Friday, September 12, 2014

dirt city archives: HERE COMES TROUBLE

THE EYELINERS vs the psychodrama 

Despite the inevitable dirty old men in the audience, The Eyeliners didn’t draw attention to their gender. Sisters Gel, Laura and Lisa debuted as Psychodrama, certainly not a name that screams “girl band! ”. Nor did they emulate the pandering jailbait image that the girls of The Donnas milked successfully well into their twenties. There were no babydoll dresses or torn fishnets but tees, hoodies and high top Chuck Taylors. All that Psychodrama wanted was to rock out and have fun.

the first time the Golden West decided to bail on being a punk venue. later on, new promoters tried to revive it but it didn't last. the owners couldn't make up their minds whether to keep the place packed with enthusiastic  people buying drinks or to cater to a few barflies.

By 1995, the ‘burque was re-energized by an explosion of local punk bands. Psychodrama not only jumped aboard but propelled the excitement. Besides the downtown clubs the girls gigged at every all-ages spot available. There were lots more then: Back Door Music, El Place, Scottie’s Guitar Shop, Fred’s Bread & Bagel and Mind Over Matter to name a few. 

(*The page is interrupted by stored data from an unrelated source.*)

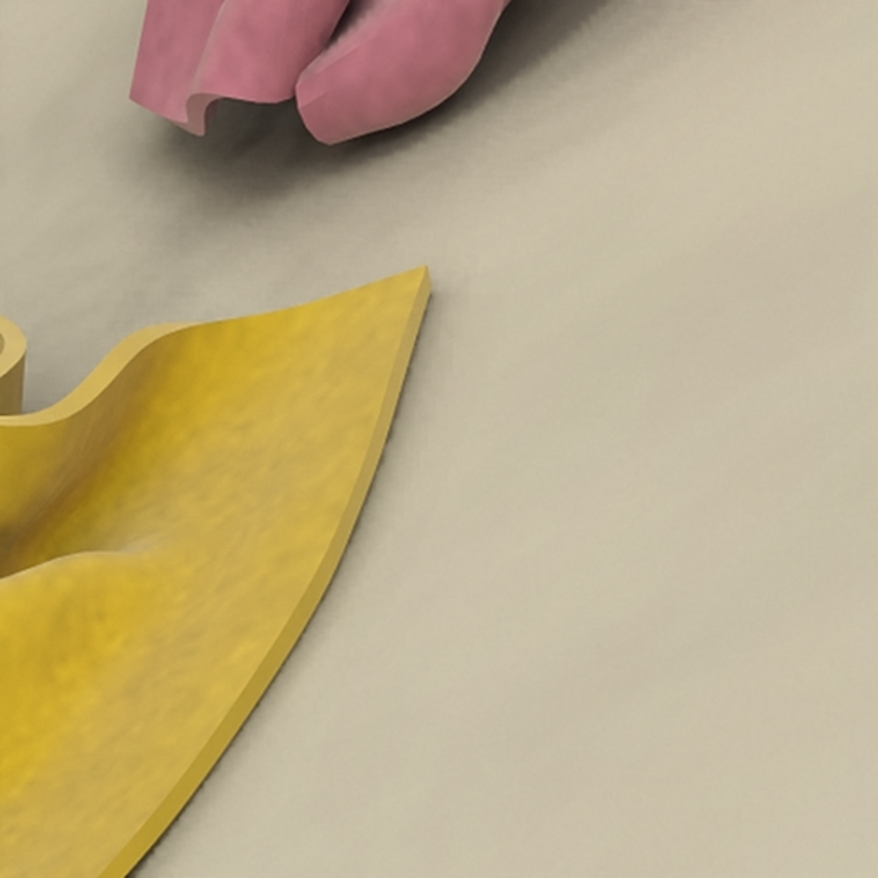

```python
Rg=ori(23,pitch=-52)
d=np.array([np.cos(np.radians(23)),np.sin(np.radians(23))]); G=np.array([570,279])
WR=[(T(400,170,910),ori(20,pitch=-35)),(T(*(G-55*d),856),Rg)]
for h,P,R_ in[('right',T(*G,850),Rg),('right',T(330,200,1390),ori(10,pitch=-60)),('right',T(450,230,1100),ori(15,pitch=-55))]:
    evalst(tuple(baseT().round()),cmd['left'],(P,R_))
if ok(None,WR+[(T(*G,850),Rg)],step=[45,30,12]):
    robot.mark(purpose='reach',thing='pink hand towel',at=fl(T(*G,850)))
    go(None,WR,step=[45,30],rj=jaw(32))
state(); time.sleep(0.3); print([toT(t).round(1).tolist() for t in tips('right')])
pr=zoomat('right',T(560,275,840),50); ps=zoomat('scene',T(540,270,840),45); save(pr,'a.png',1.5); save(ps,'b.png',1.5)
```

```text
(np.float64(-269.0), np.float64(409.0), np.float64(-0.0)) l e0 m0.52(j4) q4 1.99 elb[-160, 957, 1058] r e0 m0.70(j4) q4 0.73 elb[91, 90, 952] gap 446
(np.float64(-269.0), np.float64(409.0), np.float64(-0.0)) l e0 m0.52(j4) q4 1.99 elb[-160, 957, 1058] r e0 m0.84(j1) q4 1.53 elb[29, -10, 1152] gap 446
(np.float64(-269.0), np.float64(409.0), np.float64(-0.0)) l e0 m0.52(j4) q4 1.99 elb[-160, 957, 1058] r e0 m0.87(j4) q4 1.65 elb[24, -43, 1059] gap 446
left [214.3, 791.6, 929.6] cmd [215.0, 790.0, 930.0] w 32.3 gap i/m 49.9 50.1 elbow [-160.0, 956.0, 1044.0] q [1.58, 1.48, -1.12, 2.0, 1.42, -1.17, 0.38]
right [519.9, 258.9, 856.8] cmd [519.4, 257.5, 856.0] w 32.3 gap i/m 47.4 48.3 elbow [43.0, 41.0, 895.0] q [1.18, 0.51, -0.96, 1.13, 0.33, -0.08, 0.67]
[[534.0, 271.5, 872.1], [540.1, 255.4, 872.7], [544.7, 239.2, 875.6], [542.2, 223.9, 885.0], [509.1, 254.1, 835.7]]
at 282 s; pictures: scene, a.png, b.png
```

After a gig in the side room at Drop Out Records (next to the Post Office in the student ghetto ) I remember telling the girls something like "Great show. Better than the Teen Angels", for whom they'd opened the previous night at The Golden West. They seemed sincerely flattered but laughed a bit, likely wondering what the hell this thirty-something guy with hair and beard down to here knew about pop-punk. Fair enough. It was all new to me but I knew quality when I heard it. 

a short-lived guitar shop in that weird old "mall" of storefronts on Lead Ave. only the laundromat has lasted. rumor says Scottie  shot too much junk to keep his place open.  

So did Scott Parsons (BigDamnCrazyWeight, The Honeys) who assisted with the self-recorded self-released Vivid  7” which had just debuted to an enthusiastic reception. Comparisons to the Ramones appeared immediately. While that may be true in spirit, the sound was really closer to the Lookout Records’ house style as heard from, say, Screeching Weasel. It was pop-punk but with a nice raw bite.

no you can't have this even though i have two copies, one i've never played yet.  # collector scum.

Confidential,  a full-length for notorious girl band geek Long Gone John on his Sympathy For the Record Industry label was released in 1997. Now Gel (guitar), Lisa (bass) and Laura (drums/vocals) were known as The Eyeliners, a slight nod to gender but with the attitude of Yeah, we’re girls. So what?  The touring began to last longer and travel farther.

Flash forward to 2003: The Eyeliners were mainstays on the Warped Tour. The hometown shows were less frequent as the band put its efforts into tours with the likes of Social Distortion and recording with Joan Jett. Typically as national success came, the local scenester psychodrama bitching started, none of it worth repeating.  All I whined about was the slow trickle of releases and the succession of substitute drummers so Laura could concentrate on fronting the band.

With 'burque shows far and few in between, The Eyeliners kinda fell off all of our local radars. By then much of the crowd for garage music had drained away. We were all drowning in the Great Emo Deluge of the early 2000s and somehow everyone decided that metal was punk. It was grim.

Although we had fewer chances to hear them, The Eyeliners remained a bright spot in the local scene. Its been almost ten years since the girls' last New Mexico gig (Warped in Las Cruces..? ). There’s been no promises but I'm hoping we haven’t heard the last of The Eyeliners just yet.